Short circuits can be caused by:

  • Old, damaged, or loose wires/screws/electrical outlets
  • Incorrect fuse was installed
  • Too many devices are plugged in
  • Outdated fuse panel
  • Electrical service needs to be upgraded

We strongly recommend calling a licensed electrician if you suspect any of these issues. Do not try to DIY your electrical problems, as it is very dangerous.

If you live in a short-term rental, it may be unrealistic for you to call an electrician.
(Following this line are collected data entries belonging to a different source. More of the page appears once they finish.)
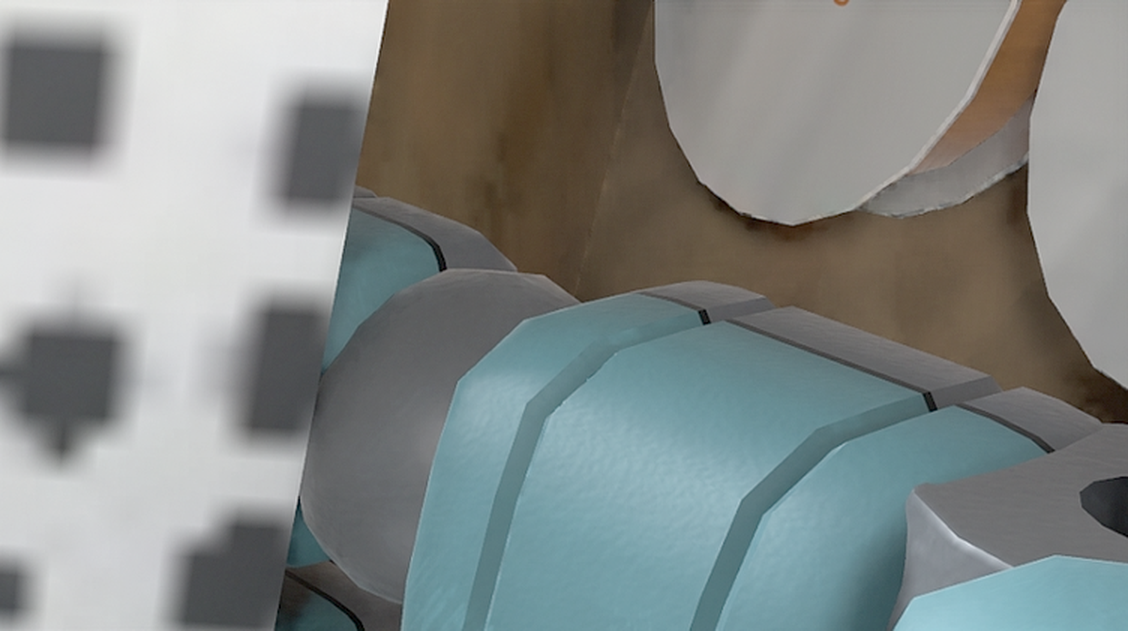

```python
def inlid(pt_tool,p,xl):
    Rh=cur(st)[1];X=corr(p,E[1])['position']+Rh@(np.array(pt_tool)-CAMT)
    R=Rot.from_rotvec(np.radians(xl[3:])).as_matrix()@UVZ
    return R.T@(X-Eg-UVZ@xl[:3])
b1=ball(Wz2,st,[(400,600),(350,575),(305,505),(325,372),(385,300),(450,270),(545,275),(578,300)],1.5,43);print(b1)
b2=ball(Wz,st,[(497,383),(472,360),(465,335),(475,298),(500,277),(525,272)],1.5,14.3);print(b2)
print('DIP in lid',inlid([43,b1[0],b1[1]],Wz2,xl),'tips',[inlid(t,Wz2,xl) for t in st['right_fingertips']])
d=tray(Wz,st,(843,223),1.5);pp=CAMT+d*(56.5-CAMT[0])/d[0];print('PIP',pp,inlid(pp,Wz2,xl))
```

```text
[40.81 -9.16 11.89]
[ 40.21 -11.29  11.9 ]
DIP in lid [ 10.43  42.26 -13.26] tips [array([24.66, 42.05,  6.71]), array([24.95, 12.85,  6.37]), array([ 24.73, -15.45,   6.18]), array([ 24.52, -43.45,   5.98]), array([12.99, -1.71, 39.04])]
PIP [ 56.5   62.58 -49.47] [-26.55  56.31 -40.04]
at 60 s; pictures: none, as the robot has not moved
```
If that is the case follow my electrical safety tips below, and avoid plugging in too many electronics at once.

To make your life easier, you can find a verified Better Business Bureau (BBB) electrician near you here.

Some Last-Minute Electrical Safety Pro-tips:

  • While plugging in your light, make sure the area is free of any debris or exposed wires.
  • You should consider switching outlets if you find the plug hanging loosely from the socket.
  • Cover electrical sockets and keep wires where children and pets cannot reach.
  • Protect your electronics by using surge protectors—just be careful not to plug too many high-demanding electronics into one strip.

Bonus points if you get a surge protector where you can turn off each individual socket.

turning on fluroscent light


In summary, if your fluorescent light won’t turn on sometimes, there are many potential reasons.

In order from easiest to most difficult to solve, the reasons are: the light isn’t plugged in, the power isn’t on, the light bulb and/or starter needs to be replaced, the ballast is old or damaged, or you have electrical issues outside of the light fixture.

Some problems are more likely to be recurring (like corrosion and water damage) if you have fluorescent lights in a high humidity climate.

While figuring out your electrical issues, please remember to be safe.

While you do fluorescent light troubleshooting, make sure the power is off, you are standing on a stable surface, and that you leave complicated issues to professional electricians.